Interestingly, this growing confidence in gold coincides with renewed attention to Inflation-Linked Bonds within fixed income portfolios.
While ILBs hedge inflation through coupons, gold protects against the system itself, monetary policy, credibility, and confidence.
Both serve different purposes, but together they form a pragmatic “real assets” defence in an environment where inflation risks remain sticky.
📊 Fixed Income Consensus Table
💬 The October ranking, with Emerging Market Debt leading, Inflation-Linked Bonds rated Neutral.
🌍 Today’s Context
We live in an era of new certainties:
war in Ukraine,
NATO’s 5% spending norm (3.5% for defense, 1.5% for infrastructure),
reindustrialization,
persistent wage and commodity pressure.
Inflation isn’t going away. To preserve wealth, investors must take risk, but also build in breathing room.

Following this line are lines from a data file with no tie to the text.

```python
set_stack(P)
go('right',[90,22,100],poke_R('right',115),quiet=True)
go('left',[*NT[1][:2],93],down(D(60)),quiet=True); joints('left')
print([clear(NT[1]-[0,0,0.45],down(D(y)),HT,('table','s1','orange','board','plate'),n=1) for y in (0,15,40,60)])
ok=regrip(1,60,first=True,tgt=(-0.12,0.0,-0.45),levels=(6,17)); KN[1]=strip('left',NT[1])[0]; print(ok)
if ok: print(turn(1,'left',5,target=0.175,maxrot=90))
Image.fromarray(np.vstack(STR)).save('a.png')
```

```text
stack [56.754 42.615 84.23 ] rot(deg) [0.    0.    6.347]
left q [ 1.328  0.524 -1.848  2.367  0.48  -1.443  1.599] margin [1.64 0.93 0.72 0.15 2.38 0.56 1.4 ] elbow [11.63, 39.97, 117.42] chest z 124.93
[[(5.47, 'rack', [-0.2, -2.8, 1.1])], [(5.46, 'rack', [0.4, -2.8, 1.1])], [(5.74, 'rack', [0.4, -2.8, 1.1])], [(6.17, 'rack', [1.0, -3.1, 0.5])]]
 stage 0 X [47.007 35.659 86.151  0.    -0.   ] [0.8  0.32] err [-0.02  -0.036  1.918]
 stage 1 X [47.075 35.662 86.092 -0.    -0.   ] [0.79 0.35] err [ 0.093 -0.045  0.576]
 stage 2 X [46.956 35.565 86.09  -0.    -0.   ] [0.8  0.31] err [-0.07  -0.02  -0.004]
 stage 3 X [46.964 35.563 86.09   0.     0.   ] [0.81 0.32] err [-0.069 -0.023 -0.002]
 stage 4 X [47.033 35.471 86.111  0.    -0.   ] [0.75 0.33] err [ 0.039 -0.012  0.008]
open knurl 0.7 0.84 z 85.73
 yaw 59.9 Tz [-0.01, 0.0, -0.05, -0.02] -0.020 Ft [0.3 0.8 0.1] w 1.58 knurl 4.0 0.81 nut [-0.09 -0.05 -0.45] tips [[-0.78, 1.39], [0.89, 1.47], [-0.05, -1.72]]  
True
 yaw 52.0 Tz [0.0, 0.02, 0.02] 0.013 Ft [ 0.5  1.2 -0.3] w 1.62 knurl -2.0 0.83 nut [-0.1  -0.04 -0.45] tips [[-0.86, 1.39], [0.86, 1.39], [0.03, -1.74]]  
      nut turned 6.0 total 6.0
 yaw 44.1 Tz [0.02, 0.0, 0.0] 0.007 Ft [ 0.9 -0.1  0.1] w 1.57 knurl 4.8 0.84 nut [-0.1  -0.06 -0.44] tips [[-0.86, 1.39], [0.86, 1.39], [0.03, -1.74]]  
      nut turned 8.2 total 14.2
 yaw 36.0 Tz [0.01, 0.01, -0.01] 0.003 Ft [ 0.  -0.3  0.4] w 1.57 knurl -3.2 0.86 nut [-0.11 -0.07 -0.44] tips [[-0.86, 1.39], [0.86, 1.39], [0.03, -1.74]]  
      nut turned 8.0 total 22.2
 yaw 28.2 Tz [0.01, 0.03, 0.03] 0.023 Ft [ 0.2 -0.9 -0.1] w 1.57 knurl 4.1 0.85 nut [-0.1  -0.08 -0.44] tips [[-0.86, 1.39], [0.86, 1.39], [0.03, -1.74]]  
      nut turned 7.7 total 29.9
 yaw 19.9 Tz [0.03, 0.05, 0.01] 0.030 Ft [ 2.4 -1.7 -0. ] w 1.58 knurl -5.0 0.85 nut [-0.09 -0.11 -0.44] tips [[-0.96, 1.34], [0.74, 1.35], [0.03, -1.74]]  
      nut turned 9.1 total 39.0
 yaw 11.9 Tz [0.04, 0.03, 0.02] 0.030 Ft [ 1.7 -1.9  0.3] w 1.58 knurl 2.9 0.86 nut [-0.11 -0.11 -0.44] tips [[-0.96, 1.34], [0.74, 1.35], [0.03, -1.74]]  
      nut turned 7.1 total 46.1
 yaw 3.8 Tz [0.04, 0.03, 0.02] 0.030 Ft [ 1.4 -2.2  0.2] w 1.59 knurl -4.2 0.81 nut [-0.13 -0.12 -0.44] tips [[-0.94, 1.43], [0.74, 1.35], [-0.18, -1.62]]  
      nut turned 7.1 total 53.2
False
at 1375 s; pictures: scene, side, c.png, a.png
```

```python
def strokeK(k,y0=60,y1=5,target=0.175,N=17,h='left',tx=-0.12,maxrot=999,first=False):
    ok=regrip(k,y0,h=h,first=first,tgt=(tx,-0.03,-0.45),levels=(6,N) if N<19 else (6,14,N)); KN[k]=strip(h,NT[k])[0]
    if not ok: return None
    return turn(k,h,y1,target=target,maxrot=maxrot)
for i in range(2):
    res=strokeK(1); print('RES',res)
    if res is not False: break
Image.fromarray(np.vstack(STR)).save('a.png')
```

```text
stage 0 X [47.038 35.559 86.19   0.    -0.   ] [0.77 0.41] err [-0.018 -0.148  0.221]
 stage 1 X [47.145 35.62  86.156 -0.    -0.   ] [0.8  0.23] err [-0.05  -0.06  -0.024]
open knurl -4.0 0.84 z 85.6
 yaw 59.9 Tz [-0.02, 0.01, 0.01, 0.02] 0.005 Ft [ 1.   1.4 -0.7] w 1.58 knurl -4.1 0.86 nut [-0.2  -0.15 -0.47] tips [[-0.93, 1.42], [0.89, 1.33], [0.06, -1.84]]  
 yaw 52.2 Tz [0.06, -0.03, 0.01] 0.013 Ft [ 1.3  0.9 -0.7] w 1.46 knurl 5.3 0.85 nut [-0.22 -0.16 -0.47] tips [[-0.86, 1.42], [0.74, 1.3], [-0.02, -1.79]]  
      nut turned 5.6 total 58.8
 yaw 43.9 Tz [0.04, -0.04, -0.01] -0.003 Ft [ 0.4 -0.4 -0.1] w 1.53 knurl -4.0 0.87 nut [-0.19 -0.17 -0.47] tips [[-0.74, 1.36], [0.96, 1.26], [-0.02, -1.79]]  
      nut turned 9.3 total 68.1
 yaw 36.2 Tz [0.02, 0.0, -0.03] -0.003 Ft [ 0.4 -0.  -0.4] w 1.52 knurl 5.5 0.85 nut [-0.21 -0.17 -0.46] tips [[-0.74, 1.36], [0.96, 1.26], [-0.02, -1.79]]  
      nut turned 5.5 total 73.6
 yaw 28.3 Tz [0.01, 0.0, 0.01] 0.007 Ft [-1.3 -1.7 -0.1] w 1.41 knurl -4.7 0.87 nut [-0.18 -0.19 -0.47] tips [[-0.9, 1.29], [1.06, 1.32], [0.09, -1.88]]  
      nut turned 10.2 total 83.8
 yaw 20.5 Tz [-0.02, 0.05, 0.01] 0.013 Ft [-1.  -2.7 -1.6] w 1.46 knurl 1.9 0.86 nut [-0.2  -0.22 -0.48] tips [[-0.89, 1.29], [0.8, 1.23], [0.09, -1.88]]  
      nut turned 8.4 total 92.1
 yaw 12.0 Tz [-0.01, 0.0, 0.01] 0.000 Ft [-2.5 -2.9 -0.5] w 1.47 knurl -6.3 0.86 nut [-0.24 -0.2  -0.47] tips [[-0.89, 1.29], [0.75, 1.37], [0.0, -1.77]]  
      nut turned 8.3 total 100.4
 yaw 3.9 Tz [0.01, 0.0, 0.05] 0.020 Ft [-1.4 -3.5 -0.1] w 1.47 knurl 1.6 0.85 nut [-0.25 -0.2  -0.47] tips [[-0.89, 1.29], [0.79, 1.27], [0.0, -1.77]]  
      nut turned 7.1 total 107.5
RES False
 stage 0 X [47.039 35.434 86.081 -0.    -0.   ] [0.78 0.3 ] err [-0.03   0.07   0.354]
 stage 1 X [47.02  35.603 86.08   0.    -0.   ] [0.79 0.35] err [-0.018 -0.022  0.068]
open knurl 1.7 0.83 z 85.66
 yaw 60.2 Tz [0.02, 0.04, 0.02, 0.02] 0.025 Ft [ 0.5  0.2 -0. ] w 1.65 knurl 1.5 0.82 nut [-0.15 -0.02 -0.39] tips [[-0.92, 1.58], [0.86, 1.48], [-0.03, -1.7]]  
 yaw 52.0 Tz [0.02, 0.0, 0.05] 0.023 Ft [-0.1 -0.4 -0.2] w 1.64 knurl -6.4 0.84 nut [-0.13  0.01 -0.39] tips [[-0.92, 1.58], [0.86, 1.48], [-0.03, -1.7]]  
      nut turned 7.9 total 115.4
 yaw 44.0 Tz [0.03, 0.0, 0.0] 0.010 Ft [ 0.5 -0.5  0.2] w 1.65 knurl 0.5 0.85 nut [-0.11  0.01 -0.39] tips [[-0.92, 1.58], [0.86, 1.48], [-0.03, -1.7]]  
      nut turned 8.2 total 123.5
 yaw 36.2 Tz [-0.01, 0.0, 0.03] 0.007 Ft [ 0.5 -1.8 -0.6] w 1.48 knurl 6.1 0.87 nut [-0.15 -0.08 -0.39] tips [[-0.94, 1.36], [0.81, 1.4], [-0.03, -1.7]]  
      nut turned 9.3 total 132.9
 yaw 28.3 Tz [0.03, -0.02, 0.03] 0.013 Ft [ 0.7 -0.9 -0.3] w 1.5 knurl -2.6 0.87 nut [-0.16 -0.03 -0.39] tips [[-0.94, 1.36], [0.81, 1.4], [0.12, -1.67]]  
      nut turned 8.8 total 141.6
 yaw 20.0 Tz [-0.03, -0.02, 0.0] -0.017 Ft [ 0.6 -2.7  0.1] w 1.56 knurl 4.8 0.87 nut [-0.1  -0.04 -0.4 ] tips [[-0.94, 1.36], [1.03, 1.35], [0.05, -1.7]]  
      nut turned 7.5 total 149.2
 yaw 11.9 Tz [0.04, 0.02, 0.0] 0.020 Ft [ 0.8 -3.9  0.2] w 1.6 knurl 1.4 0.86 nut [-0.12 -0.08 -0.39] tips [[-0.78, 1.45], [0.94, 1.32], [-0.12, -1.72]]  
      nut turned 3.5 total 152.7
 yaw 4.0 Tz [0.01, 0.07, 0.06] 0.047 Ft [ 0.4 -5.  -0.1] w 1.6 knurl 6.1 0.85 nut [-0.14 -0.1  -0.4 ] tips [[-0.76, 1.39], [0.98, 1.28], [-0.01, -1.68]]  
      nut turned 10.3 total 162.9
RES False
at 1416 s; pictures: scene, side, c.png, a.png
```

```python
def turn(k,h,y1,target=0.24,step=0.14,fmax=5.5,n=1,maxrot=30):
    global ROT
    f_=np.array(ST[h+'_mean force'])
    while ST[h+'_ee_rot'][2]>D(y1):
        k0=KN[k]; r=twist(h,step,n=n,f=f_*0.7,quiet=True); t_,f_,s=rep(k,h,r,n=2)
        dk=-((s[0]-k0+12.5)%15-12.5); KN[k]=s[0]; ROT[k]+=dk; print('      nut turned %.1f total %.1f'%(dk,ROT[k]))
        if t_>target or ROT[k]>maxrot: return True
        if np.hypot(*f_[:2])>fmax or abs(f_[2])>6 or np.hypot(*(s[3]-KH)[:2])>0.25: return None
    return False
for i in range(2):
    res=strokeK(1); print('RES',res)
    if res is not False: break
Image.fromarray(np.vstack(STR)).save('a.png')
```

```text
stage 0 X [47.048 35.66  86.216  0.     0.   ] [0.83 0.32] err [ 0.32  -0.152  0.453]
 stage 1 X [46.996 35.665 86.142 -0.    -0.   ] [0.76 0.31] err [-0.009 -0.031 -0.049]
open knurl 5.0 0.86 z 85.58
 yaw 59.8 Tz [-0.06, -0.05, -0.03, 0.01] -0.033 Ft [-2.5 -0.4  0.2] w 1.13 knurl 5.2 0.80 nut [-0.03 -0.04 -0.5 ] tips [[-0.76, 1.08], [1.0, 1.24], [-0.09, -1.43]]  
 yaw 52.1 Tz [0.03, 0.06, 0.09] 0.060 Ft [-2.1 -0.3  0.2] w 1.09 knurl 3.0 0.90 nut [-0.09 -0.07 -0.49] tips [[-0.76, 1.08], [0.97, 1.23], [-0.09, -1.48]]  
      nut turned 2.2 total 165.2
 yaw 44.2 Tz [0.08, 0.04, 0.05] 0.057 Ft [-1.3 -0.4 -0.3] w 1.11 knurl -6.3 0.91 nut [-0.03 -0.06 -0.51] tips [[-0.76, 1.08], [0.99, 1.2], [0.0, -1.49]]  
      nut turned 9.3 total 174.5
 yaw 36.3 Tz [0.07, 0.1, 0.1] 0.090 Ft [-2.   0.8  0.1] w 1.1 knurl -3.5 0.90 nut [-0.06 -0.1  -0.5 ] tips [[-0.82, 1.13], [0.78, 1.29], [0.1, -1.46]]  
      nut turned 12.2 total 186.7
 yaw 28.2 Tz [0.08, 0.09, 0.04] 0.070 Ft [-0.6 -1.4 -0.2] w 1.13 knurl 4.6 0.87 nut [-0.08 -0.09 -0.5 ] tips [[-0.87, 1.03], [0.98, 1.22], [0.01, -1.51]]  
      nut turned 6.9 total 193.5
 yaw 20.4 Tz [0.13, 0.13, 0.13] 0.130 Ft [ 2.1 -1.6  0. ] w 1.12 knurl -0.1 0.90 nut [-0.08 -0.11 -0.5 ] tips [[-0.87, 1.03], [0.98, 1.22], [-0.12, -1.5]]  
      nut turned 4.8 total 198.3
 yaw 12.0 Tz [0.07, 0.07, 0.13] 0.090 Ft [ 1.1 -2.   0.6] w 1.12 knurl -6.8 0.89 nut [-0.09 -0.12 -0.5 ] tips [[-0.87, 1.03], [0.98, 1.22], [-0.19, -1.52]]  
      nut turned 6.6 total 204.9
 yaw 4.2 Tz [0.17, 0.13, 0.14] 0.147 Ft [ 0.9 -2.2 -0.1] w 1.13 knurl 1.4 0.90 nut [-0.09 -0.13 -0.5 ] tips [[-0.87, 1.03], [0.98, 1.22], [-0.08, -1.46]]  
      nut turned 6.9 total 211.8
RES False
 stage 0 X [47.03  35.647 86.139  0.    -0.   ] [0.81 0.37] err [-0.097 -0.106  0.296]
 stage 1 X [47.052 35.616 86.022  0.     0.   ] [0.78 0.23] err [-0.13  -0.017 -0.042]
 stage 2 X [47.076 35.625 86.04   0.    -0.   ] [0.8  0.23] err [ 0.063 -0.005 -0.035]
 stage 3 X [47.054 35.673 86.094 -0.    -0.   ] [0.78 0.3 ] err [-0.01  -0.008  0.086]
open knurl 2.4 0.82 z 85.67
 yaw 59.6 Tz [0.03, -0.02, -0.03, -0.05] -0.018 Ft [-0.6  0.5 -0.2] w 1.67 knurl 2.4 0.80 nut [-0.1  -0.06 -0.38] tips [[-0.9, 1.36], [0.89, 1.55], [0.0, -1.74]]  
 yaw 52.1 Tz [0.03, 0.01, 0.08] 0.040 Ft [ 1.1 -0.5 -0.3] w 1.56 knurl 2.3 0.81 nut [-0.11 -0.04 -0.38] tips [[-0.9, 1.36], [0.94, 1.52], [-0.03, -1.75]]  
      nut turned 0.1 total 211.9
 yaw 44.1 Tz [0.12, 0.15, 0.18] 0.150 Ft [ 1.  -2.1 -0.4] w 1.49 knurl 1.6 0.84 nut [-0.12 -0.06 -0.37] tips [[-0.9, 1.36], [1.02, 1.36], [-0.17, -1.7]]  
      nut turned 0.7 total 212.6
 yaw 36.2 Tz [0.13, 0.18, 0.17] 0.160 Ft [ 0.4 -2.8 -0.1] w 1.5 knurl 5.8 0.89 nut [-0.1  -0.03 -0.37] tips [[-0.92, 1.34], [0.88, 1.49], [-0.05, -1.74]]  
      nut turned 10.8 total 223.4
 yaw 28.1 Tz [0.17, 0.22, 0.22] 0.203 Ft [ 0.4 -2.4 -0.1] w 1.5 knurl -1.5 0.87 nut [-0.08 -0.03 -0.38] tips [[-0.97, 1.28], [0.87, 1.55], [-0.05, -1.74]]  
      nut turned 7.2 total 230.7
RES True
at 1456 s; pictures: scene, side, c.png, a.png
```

Gold isn’t hype. It’s oxygen for your portfolio.
📉 Gold Price Chart 1975–2025
GFC 2008, pandemic 2020, Ukraine 2022. Caption: “Crisis reminds, gold reacts.”
🪙 Conclusion – The Real Mistake
The mistake isn’t buying gold too late.
The mistake is forgetting gold altogether.
It’s not about timing; it’s about scenario thinking.
And in every scenario, one truth remains:
A portfolio without gold is the wrong kind of certainty.